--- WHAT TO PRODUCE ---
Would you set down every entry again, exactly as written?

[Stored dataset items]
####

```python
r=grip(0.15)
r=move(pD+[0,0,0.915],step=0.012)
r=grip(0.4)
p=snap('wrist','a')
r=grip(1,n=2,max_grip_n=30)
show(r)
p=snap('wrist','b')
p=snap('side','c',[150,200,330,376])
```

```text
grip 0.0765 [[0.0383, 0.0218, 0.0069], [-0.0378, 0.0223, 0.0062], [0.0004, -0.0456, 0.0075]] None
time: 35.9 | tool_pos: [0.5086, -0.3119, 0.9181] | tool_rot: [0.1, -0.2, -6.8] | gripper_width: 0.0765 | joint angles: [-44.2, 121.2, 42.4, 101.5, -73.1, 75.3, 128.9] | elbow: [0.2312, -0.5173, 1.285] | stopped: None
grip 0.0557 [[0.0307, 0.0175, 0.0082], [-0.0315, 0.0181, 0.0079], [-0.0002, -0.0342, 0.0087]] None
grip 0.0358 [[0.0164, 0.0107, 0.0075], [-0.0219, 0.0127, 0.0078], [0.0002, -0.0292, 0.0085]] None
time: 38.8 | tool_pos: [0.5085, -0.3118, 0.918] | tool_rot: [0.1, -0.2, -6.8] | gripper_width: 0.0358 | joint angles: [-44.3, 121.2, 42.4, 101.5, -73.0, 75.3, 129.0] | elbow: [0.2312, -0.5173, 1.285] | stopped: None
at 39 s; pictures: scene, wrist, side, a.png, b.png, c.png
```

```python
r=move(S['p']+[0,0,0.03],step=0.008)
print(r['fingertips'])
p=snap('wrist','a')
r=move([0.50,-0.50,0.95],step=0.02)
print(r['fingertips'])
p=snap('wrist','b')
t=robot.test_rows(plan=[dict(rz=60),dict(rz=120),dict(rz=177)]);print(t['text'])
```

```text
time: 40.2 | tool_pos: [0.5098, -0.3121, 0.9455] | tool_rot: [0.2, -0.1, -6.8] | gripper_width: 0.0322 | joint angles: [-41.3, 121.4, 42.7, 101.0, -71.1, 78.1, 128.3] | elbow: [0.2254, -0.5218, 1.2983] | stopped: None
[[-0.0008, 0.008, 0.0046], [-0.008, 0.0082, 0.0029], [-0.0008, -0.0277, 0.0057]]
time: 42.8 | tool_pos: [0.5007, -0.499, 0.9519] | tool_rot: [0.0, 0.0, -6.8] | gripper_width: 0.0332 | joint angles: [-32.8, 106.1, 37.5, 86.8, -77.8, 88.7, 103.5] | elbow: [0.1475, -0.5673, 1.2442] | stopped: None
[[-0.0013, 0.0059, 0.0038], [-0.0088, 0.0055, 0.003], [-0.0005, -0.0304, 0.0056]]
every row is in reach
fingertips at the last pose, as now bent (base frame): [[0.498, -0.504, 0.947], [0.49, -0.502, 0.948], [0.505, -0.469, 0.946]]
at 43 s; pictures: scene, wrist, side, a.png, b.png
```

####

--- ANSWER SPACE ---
```python
r=grip(0.15)
r=move(pD+[0,0,0.915],step=0.012)
r=grip(0.4)
p=snap('wrist','a')
r=grip(1,n=2,max_grip_n=30)
show(r)
p=snap('wrist','b')
p=snap('side','c',[150,200,330,376])
```

```text
grip 0.0765 [[0.0383, 0.0218, 0.0069], [-0.0378, 0.0223, 0.0062], [0.0004, -0.0456, 0.0075]] None
time: 35.9 | tool_pos: [0.5086, -0.3119, 0.9181] | tool_rot: [0.1, -0.2, -6.8] | gripper_width: 0.0765 | joint angles: [-44.2, 121.2, 42.4, 101.5, -73.1, 75.3, 128.9] | elbow: [0.2312, -0.5173, 1.285] | stopped: None
grip 0.0557 [[0.0307, 0.0175, 0.0082], [-0.0315, 0.0181, 0.0079], [-0.0002, -0.0342, 0.0087]] None
grip 0.0358 [[0.0164, 0.0107, 0.0075], [-0.0219, 0.0127, 0.0078], [0.0002, -0.0292, 0.0085]] None
time: 38.8 | tool_pos: [0.5085, -0.3118, 0.918] | tool_rot: [0.1, -0.2, -6.8] | gripper_width: 0.0358 | joint angles: [-44.3, 121.2, 42.4, 101.5, -73.0, 75.3, 129.0] | elbow: [0.2312, -0.5173, 1.285] | stopped: None
at 39 s; pictures: scene, wrist, side, a.png, b.png, c.png
```

```python
r=move(S['p']+[0,0,0.03],step=0.008)
print(r['fingertips'])
p=snap('wrist','a')
r=move([0.50,-0.50,0.95],step=0.02)
print(r['fingertips'])
p=snap('wrist','b')
t=robot.test_rows(plan=[dict(rz=60),dict(rz=120),dict(rz=177)]);print(t['text'])
```

```text
time: 40.2 | tool_pos: [0.5098, -0.3121, 0.9455] | tool_rot: [0.2, -0.1, -6.8] | gripper_width: 0.0322 | joint angles: [-41.3, 121.4, 42.7, 101.0, -71.1, 78.1, 128.3] | elbow: [0.2254, -0.5218, 1.2983] | stopped: None
[[-0.0008, 0.008, 0.0046], [-0.008, 0.0082, 0.0029], [-0.0008, -0.0277, 0.0057]]
time: 42.8 | tool_pos: [0.5007, -0.499, 0.9519] | tool_rot: [0.0, 0.0, -6.8] | gripper_width: 0.0332 | joint angles: [-32.8, 106.1, 37.5, 86.8, -77.8, 88.7, 103.5] | elbow: [0.1475, -0.5673, 1.2442] | stopped: None
[[-0.0013, 0.0059, 0.0038], [-0.0088, 0.0055, 0.003], [-0.0005, -0.0304, 0.0056]]
every row is in reach
fingertips at the last pose, as now bent (base frame): [[0.498, -0.504, 0.947], [0.49, -0.502, 0.948], [0.505, -0.469, 0.946]]
at 43 s; pictures: scene, wrist, side, a.png, b.png
```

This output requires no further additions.